Vertex is a global biotechnology company that aims to discover, develop and commercialize innovative medicines so people with serious diseases can lead better lives. In addition to our clinical development programs focused on cystic fibrosis, Vertex has more than a dozen ongoing research programs aimed at other serious and life-threatening diseases.
Founded in 1989 in Cambridge, Mass., Vertex today has research and development sites and commercial offices in the United States, Europe, Canada and Australia. For five years in a row, Science magazine has named Vertex one of its Top Employers in the life sciences. For additional information and the latest updates from the company, please visit www.vrtx.com.

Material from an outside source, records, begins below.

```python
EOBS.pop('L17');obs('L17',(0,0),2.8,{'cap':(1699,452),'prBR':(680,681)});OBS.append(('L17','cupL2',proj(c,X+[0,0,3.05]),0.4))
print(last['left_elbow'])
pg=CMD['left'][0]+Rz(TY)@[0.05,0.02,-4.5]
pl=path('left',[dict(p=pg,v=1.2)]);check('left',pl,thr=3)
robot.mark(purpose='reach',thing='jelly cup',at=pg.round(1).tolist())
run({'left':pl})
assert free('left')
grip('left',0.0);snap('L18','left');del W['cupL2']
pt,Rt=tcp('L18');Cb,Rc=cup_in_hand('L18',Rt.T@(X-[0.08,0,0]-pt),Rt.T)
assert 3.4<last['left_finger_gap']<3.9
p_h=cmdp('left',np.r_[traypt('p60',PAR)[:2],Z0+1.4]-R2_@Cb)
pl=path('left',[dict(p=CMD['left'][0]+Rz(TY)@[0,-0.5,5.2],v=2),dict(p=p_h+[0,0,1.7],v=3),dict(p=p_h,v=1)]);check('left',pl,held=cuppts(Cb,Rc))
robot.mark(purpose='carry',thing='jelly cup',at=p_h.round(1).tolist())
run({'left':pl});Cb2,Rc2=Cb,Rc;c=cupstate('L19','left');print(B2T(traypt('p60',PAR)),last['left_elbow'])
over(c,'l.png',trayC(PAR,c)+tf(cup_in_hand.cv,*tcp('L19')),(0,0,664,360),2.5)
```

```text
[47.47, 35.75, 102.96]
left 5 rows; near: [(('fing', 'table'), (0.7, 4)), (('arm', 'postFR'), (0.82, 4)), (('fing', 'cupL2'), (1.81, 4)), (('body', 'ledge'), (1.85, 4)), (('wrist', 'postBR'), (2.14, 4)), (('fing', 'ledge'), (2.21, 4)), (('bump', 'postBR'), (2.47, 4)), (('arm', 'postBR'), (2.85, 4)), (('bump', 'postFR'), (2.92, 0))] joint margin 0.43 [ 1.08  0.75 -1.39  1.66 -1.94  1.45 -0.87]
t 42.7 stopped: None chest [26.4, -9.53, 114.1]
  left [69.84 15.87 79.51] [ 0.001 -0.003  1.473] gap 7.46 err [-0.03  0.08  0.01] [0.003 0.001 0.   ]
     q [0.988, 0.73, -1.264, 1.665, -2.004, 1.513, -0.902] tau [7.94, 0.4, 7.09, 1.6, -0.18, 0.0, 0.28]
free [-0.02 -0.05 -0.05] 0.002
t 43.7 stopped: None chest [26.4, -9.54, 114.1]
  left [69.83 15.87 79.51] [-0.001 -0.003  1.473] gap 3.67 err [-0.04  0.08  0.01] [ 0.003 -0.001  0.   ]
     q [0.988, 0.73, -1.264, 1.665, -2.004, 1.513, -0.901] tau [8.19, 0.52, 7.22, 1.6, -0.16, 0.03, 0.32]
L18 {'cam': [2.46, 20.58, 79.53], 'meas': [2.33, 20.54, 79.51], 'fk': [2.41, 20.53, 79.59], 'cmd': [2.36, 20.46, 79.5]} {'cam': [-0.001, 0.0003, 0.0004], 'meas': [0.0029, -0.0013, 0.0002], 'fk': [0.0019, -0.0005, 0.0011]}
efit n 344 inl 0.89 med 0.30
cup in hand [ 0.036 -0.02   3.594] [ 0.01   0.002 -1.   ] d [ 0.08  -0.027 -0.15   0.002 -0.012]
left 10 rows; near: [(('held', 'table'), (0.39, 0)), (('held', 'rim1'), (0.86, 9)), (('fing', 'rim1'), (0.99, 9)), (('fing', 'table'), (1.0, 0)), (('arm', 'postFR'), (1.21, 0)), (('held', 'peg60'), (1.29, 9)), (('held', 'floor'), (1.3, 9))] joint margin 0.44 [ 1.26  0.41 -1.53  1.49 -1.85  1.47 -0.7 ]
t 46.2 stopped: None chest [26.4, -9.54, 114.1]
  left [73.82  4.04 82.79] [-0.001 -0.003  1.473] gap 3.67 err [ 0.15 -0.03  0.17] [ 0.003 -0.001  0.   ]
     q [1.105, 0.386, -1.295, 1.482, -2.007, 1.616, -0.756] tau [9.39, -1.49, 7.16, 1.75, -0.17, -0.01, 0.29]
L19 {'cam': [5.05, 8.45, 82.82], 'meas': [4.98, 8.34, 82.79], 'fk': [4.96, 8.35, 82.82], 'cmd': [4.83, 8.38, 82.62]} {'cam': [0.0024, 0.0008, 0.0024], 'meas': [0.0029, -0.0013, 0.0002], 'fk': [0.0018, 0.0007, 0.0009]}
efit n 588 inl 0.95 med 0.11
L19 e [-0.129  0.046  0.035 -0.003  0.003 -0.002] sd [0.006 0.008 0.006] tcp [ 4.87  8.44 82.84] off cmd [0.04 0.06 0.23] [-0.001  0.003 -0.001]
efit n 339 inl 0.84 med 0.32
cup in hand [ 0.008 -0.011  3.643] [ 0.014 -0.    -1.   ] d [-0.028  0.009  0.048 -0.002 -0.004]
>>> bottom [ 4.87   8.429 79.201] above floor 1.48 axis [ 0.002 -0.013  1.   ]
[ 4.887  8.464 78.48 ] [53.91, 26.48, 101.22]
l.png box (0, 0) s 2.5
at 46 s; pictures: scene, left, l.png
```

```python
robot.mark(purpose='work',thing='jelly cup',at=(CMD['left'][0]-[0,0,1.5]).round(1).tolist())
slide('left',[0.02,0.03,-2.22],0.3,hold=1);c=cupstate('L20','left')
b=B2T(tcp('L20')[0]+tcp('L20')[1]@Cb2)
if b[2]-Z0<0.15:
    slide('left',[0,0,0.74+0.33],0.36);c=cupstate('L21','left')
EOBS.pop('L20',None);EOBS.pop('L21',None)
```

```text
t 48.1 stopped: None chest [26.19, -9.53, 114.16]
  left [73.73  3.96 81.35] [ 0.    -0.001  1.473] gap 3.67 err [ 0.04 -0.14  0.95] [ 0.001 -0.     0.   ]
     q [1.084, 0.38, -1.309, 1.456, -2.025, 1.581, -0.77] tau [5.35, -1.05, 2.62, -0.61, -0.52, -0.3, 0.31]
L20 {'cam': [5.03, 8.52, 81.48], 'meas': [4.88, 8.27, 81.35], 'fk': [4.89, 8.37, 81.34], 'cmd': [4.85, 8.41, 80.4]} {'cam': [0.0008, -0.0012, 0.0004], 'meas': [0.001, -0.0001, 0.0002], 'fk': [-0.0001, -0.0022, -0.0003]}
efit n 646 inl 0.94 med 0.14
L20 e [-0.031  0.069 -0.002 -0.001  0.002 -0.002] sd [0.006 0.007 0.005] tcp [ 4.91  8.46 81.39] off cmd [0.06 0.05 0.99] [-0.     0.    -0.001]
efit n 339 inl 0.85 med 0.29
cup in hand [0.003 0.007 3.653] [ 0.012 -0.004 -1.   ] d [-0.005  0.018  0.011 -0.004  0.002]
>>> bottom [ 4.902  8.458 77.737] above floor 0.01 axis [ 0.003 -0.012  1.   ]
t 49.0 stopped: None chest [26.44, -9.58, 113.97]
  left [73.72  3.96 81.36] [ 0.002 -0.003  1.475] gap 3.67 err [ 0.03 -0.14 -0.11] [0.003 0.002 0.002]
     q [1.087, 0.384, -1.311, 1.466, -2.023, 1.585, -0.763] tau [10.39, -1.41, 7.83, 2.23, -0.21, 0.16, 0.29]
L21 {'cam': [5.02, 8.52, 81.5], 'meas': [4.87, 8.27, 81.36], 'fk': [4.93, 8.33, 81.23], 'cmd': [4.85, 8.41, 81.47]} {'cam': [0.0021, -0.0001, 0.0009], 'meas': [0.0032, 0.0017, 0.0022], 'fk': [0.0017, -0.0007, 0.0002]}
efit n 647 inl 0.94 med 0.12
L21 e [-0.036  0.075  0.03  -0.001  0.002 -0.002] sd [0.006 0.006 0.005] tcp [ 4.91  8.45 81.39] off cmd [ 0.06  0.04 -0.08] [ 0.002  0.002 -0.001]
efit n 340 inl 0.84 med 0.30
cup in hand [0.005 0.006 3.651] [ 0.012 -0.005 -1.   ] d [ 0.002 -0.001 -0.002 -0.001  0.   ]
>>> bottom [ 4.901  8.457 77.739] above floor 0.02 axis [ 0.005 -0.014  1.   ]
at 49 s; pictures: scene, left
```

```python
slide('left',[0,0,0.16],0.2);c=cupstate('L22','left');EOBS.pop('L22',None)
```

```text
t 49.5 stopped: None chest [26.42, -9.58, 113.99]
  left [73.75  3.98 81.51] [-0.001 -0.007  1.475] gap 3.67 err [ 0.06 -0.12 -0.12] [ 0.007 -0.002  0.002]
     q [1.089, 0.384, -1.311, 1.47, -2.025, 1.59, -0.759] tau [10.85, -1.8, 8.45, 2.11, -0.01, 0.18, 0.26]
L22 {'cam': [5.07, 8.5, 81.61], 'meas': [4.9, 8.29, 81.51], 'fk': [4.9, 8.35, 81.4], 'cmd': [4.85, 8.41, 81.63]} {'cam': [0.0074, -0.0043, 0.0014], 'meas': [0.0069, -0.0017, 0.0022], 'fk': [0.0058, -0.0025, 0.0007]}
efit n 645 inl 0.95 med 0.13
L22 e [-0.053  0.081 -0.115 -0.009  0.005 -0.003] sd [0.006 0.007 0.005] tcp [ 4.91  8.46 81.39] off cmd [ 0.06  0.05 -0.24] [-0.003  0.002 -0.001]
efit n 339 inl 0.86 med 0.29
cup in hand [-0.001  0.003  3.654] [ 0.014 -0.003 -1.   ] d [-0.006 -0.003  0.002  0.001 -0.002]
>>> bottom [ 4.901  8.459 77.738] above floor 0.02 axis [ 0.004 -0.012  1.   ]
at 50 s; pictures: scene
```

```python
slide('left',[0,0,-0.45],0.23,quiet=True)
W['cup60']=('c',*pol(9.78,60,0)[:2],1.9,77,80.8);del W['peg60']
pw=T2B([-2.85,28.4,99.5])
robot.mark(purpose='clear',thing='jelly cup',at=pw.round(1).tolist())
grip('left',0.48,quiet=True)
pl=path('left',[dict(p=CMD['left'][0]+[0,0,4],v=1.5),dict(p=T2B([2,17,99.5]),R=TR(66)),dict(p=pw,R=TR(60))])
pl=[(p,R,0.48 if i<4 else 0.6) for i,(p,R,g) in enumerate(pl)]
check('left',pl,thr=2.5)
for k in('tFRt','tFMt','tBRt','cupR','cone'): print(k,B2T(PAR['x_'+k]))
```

Special Note Regarding Forward-looking Statements
This press release contains forward-looking statements as defined in the Private Securities Litigation Reform Act of 1995, including, without limitation, Dr. Chodakewitz's statements in the second paragraph of the press release. While Vertex believes the forward-looking statements contained in this press release are accurate, these forward-looking statements represent the company's beliefs only as of the date of this press release and there are a number of factors that could cause actual events or results to differ materially from those indicated by such forward-looking statements. Those risks and uncertainties include, among other things, that regulatory authorities may not approve, or approve on a timely basis, the company’s drug candidates due to safety, efficacy or other reasons, and other risks listed under Risk Factors in Vertex's annual report and quarterly reports filed with the Securities and Exchange Commission and available through the company's website at www.vrtx.com. Vertex disclaims any obligation to update the information contained in this press release as new information becomes available.